The link between dental caries and food intake is well demonstrated in the literature because of the role of sugars in their etiology. Obesity-related eating habits may also determine a prevalence of caries making it clear that, obesity and caries may be in close contact due to the amount of sucrose ingested and the frequency of ingestion, in relation to periodontal disease, studies show that obesity presents as a risk factor due to pro-inflammatory cytokines by adipose tissue [4-12]. Therefore, the aim of the present study was to describe the oral condition in obese patients and after bariatric surgery.
Methodology
A bibliographic survey was carried out with 13 articles, searched through the virtual library PubMed - national library of medicine US, SciELO and Google academic. Key words were searched to perform the search: oral health, periodontal disease, bone loss, cavities, nutritional deficiency and reflux with emphasis on bariatric surgery - obesity. The search criteria were: 1) -present direct or indirect relationship of bariatric surgery with the words cited above. 2) - Regarding the period of publication: between 2011 and 2017. 3) - As to the language: Portuguese and English. The total number of papers - theses were 13, of which 7 were bibliographic reviews and 5 were surveys - questionnaires and a Randomized Controlled Trial (RCT). After selecting the studies, the two reviewers evaluated the selected studies to obtain the necessary information (sample studied, type of study, indices used and the main results).
Brief Comments and Discussion
Bariatric Surgery / Obesity as a Risk Factor for Oral Health
The interrelationship between obesity and oral health has been the subject of several articles, due to the increase of this disease in the current society.
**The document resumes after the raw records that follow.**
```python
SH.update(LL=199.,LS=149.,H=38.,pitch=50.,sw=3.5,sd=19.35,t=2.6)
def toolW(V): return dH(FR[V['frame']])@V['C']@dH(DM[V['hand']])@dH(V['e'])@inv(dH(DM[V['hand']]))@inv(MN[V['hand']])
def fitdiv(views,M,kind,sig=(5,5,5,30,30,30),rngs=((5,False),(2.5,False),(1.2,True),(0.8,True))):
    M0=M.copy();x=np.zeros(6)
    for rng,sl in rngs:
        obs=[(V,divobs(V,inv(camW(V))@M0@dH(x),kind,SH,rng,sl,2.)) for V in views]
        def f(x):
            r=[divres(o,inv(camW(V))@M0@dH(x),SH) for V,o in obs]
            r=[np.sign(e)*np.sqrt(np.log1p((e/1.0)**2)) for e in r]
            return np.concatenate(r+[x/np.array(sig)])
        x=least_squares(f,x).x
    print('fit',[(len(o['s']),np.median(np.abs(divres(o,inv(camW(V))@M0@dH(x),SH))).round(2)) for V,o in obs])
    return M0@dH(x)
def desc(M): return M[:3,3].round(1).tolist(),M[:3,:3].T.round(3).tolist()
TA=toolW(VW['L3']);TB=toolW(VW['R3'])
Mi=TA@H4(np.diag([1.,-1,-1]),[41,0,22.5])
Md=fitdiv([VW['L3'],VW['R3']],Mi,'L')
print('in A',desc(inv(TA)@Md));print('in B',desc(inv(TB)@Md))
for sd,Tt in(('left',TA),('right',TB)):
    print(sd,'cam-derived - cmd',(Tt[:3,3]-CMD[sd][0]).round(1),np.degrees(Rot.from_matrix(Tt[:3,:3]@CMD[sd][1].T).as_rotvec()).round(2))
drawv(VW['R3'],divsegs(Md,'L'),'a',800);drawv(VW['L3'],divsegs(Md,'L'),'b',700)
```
Moura-Grec et al, emphasize the importance of integrating the role of the dental surgeon into the multi professional team that treat obese and gastroplastized patients [7]. Generally patients undergoing Roux-en-Y gastric bypass surgery tend to suffer from chronic regurgitation or gastroesophageal reflux, which may be due to the narrowing of the silicone ring or to increased hypotonia of the lower esophageal sphincter, which leads to damage In the oral cavity, causing erosions in the enamel, with this dentin hypersensitivity, even erosions in the oral mucosa [7,11,12].

Thus, bisphosphonates, osteoclast inhibitory drugs, and are prescribed for patients who present some imbalance in the bone metabolism that promotes bone resorption, as in the treatment of osteoporosis, according to Bordalo et al, calcium deficiency has been found in the long term in patients who have undergone bariatric surgery, such as osteomalacia, hyperparathyroidism and osteoporosis, but osteonecrosis has been proven in patients who use bisphosphonates, and so the attention of the Dentist surgeon in anamnesis is of utmost importance [2].
Conclusion
According to the main literary findings, there was a strong correlation between obesity and / or bariatric surgery with decreased oral health.